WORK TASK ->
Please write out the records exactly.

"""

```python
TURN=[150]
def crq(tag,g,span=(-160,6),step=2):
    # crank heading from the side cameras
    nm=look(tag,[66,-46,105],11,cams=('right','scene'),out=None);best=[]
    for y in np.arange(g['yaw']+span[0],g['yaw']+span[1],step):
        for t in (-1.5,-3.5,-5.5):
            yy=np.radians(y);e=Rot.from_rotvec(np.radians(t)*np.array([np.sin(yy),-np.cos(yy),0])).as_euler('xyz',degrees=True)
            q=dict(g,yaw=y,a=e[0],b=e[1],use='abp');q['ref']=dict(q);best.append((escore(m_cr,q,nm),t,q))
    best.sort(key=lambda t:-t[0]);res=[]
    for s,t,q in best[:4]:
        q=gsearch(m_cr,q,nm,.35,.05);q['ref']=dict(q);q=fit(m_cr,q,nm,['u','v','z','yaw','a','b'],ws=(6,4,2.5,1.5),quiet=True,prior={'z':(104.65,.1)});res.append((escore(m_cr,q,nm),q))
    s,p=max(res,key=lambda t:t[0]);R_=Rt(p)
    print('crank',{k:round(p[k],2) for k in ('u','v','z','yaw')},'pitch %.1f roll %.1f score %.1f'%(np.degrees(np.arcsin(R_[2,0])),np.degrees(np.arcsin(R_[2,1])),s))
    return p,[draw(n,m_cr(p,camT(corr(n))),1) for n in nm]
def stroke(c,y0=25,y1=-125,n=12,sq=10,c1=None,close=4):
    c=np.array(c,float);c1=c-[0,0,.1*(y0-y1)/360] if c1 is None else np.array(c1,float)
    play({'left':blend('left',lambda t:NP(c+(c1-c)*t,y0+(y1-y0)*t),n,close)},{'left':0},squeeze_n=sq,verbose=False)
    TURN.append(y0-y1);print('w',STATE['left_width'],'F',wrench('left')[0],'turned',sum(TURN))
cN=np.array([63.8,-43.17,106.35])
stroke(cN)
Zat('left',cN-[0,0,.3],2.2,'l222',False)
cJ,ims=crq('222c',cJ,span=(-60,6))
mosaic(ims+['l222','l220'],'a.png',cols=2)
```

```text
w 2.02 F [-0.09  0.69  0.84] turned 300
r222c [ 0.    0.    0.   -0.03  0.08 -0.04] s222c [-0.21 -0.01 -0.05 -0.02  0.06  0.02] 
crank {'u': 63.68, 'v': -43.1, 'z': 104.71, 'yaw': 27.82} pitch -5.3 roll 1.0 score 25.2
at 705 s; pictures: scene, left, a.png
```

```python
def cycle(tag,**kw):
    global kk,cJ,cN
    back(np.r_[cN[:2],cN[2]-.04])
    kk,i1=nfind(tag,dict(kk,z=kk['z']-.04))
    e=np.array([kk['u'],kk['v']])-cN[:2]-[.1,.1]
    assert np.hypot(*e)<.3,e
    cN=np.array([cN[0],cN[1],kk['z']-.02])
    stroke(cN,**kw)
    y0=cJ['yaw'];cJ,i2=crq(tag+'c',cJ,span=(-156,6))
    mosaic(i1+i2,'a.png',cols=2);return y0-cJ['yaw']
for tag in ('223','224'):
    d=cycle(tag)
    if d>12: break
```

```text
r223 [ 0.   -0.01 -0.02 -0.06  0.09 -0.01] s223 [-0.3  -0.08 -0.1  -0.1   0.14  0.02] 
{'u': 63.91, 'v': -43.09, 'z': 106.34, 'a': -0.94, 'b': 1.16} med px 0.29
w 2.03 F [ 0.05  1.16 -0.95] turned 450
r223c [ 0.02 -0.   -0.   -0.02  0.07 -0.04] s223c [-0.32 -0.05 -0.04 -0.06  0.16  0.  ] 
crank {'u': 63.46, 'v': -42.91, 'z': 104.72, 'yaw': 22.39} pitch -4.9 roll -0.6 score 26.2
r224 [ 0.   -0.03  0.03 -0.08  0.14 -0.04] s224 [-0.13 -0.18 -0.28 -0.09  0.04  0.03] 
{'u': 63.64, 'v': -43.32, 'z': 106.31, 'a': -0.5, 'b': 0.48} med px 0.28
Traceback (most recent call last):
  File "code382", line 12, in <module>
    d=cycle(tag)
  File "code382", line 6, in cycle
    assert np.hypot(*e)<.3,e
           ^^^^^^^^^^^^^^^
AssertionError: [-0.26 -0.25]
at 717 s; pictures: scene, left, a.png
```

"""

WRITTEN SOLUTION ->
```python
TURN=[150]
def crq(tag,g,span=(-160,6),step=2):
    # crank heading from the side cameras
    nm=look(tag,[66,-46,105],11,cams=('right','scene'),out=None);best=[]
    for y in np.arange(g['yaw']+span[0],g['yaw']+span[1],step):
        for t in (-1.5,-3.5,-5.5):
            yy=np.radians(y);e=Rot.from_rotvec(np.radians(t)*np.array([np.sin(yy),-np.cos(yy),0])).as_euler('xyz',degrees=True)
            q=dict(g,yaw=y,a=e[0],b=e[1],use='abp');q['ref']=dict(q);best.append((escore(m_cr,q,nm),t,q))
    best.sort(key=lambda t:-t[0]);res=[]
    for s,t,q in best[:4]:
        q=gsearch(m_cr,q,nm,.35,.05);q['ref']=dict(q);q=fit(m_cr,q,nm,['u','v','z','yaw','a','b'],ws=(6,4,2.5,1.5),quiet=True,prior={'z':(104.65,.1)});res.append((escore(m_cr,q,nm),q))
    s,p=max(res,key=lambda t:t[0]);R_=Rt(p)
    print('crank',{k:round(p[k],2) for k in ('u','v','z','yaw')},'pitch %.1f roll %.1f score %.1f'%(np.degrees(np.arcsin(R_[2,0])),np.degrees(np.arcsin(R_[2,1])),s))
    return p,[draw(n,m_cr(p,camT(corr(n))),1) for n in nm]
def stroke(c,y0=25,y1=-125,n=12,sq=10,c1=None,close=4):
    c=np.array(c,float);c1=c-[0,0,.1*(y0-y1)/360] if c1 is None else np.array(c1,float)
    play({'left':blend('left',lambda t:NP(c+(c1-c)*t,y0+(y1-y0)*t),n,close)},{'left':0},squeeze_n=sq,verbose=False)
    TURN.append(y0-y1);print('w',STATE['left_width'],'F',wrench('left')[0],'turned',sum(TURN))
cN=np.array([63.8,-43.17,106.35])
stroke(cN)
Zat('left',cN-[0,0,.3],2.2,'l222',False)
cJ,ims=crq('222c',cJ,span=(-60,6))
mosaic(ims+['l222','l220'],'a.png',cols=2)
```

```text
w 2.02 F [-0.09  0.69  0.84] turned 300
r222c [ 0.    0.    0.   -0.03  0.08 -0.04] s222c [-0.21 -0.01 -0.05 -0.02  0.06  0.02] 
crank {'u': 63.68, 'v': -43.1, 'z': 104.71, 'yaw': 27.82} pitch -5.3 roll 1.0 score 25.2
at 705 s; pictures: scene, left, a.png
```

```python
def cycle(tag,**kw):
    global kk,cJ,cN
    back(np.r_[cN[:2],cN[2]-.04])
    kk,i1=nfind(tag,dict(kk,z=kk['z']-.04))
    e=np.array([kk['u'],kk['v']])-cN[:2]-[.1,.1]
    assert np.hypot(*e)<.3,e
    cN=np.array([cN[0],cN[1],kk['z']-.02])
    stroke(cN,**kw)
    y0=cJ['yaw'];cJ,i2=crq(tag+'c',cJ,span=(-156,6))
    mosaic(i1+i2,'a.png',cols=2);return y0-cJ['yaw']
for tag in ('223','224'):
    d=cycle(tag)
    if d>12: break
```

```text
r223 [ 0.   -0.01 -0.02 -0.06  0.09 -0.01] s223 [-0.3  -0.08 -0.1  -0.1   0.14  0.02] 
{'u': 63.91, 'v': -43.09, 'z': 106.34, 'a': -0.94, 'b': 1.16} med px 0.29
w 2.03 F [ 0.05  1.16 -0.95] turned 450
r223c [ 0.02 -0.   -0.   -0.02  0.07 -0.04] s223c [-0.32 -0.05 -0.04 -0.06  0.16  0.  ] 
crank {'u': 63.46, 'v': -42.91, 'z': 104.72, 'yaw': 22.39} pitch -4.9 roll -0.6 score 26.2
r224 [ 0.   -0.03  0.03 -0.08  0.14 -0.04] s224 [-0.13 -0.18 -0.28 -0.09  0.04  0.03] 
{'u': 63.64, 'v': -43.32, 'z': 106.31, 'a': -0.5, 'b': 0.48} med px 0.28
Traceback (most recent call last):
  File "code382", line 12, in <module>
    d=cycle(tag)
  File "code382", line 6, in cycle
    assert np.hypot(*e)<.3,e
           ^^^^^^^^^^^^^^^
AssertionError: [-0.26 -0.25]
at 717 s; pictures: scene, left, a.png
```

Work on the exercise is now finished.